CHANDIGARH, May 16 — Real estate developers in Haryana face stringently tighter compliance timelines under a newly notified penalty structure that mandates fines up to ₹50 lakh for delays in submitting mandatory property declarations.
The Town and Country Planning Department issued the enforcement directive following regulatory amendments passed under the Haryana Jan Vishwas (Amendment of Provisions) Act, 2025. The revised framework targets colonizers and builders who fail to file their Deed of Declaration within 90 days of securing an occupation or completion certificate.
“The new penalty structure was notified by the Town and Country Planning Department through a memo dated May 5, 2026, following amendments introduced under the Haryana Jan Vishwas (Amendment of Provisions) Act, 2025,” regulatory documents stated, noting that the financial liabilities escalate sharply based on the length of the default.
Under the specific breakdown of the new policy, a delay of up to 60 days will incur a ₹10 lakh penalty, which rises progressively by month. Delays stretching between 150 and 180 days will hit the maximum ceiling of ₹50 lakh. Furthermore, the updated legislation dictates that these base penalties will automatically escalate by 10 percent every three years.

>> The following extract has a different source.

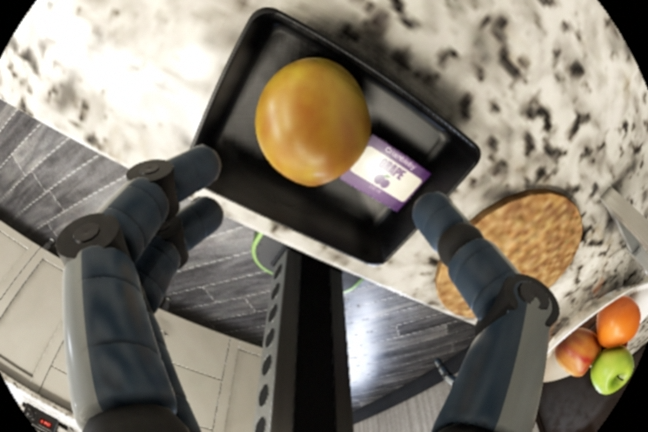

Administrative officials stated that the updated rules are being applied retroactively from October 30, 2025, which marks the date the original ordinance took effect. For ongoing defaults that began prior to this cut-off, authorities stated that a dual-tiered system will calculate fines using the older 2013 rate for the initial period and the stricter 2025 rates for the subsequent days.
The department noted that unpaid fines will not be permitted to linger, as outstanding sums will be legally recovered as arrears of land revenue. Once a developer clears the assigned penalty, the town planning director will issue an order formally compounding the statutory offense.